Prologue: why is DataOps so hard?

If you’ve ever lived DataOps, you’ll know that it’s a challenge at the best of times. A day in the life of a typical data engineering team involves securing, releasing, debugging and stabilising complex and oftentimes fragile data pipelines. These pipelines can involve many source applications and intermediaries, and troubleshooting them under management pressure when it’s all going wrong is stressful.

There are so many complex layers to modern data platforms that need to be cared for that the team can often feel overwhelmed. Sometimes it feels like it isn’t unusual for 80% of the sprint to be focused on low-level plumbing and fixing technical debt.

Nobody likes technical debt and with less than 20% of the team’s work time available for actual product development, the DataOps team is often on the receiving end of management frustration. We’ve all been in That review call—you know the one I mean: why are things taking so long? Why is there so little to show? Why is your cadence so poor?

I want you to step out of that difficult and uncomfortable conference call, just for a moment. Stop trying to defend and justify yourselves; instead, reflect.

Exegesis: doing less with more

If even 20% of the team’s distraction is removed, the team’s productivity, in theory at least, doubles. And so I introduce you to Model-driven Operations. Model-driven Operations models the relationships between components, their interactions and interdependencies. This paradigm has slowly been gathering momentum in the Kubernetes community. Some of you may already be using, or thinking of using, Kubernetes operators to help automate deployment of trade tools like Apache Spark and Flink.

Model-driven Operations, however, is a compute paradigm that goes much further than point deployment automation of an individual software component.
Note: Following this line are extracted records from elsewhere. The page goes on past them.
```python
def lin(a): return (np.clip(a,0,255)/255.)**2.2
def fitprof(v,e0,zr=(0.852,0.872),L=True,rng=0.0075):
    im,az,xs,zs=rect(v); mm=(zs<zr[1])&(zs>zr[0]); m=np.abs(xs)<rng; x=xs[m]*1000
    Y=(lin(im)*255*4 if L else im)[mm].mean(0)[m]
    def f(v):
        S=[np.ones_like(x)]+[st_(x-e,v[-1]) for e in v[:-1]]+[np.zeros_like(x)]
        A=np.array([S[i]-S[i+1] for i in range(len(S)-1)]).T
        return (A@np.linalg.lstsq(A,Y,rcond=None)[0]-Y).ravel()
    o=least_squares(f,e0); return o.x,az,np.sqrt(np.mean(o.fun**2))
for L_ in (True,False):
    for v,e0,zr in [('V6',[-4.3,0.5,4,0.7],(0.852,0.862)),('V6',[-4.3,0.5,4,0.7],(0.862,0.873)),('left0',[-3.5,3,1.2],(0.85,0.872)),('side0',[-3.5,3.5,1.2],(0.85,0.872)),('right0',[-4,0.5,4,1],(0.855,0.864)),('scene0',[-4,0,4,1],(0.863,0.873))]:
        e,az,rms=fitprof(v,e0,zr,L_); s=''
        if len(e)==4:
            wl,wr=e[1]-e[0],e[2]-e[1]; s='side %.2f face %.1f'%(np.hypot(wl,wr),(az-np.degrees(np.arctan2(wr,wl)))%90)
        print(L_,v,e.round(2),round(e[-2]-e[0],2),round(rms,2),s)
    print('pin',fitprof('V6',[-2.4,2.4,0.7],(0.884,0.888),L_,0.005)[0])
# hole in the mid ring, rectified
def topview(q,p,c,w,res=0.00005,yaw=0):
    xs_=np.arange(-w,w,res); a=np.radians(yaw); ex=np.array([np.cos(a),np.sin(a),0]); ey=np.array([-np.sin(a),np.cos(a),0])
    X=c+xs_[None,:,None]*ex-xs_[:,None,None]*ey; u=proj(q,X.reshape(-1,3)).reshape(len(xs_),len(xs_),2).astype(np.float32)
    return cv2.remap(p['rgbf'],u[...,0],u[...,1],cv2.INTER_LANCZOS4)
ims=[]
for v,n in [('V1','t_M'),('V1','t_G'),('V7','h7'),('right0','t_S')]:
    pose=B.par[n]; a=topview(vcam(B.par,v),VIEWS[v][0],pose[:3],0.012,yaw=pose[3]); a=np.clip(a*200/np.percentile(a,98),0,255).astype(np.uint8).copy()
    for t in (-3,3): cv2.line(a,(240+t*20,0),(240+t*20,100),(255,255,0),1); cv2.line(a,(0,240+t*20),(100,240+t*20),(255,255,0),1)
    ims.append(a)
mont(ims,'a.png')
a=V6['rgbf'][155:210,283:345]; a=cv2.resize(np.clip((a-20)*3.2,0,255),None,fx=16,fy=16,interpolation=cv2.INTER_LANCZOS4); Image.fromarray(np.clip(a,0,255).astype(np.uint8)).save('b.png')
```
With model-driven operations we can model the complete solution. 

This means going beyond deployment. It also means going beyond individual components. We can also model the day-0 to day-N tasks associated with the solution. These tasks go beyond deployment and integration, to daily operational management tasks such as certificate renewal, password rotation, post-mortem snapshotting, performance reporting, backup and restore, high-availability failover, disaster recovery testing and DRP execution.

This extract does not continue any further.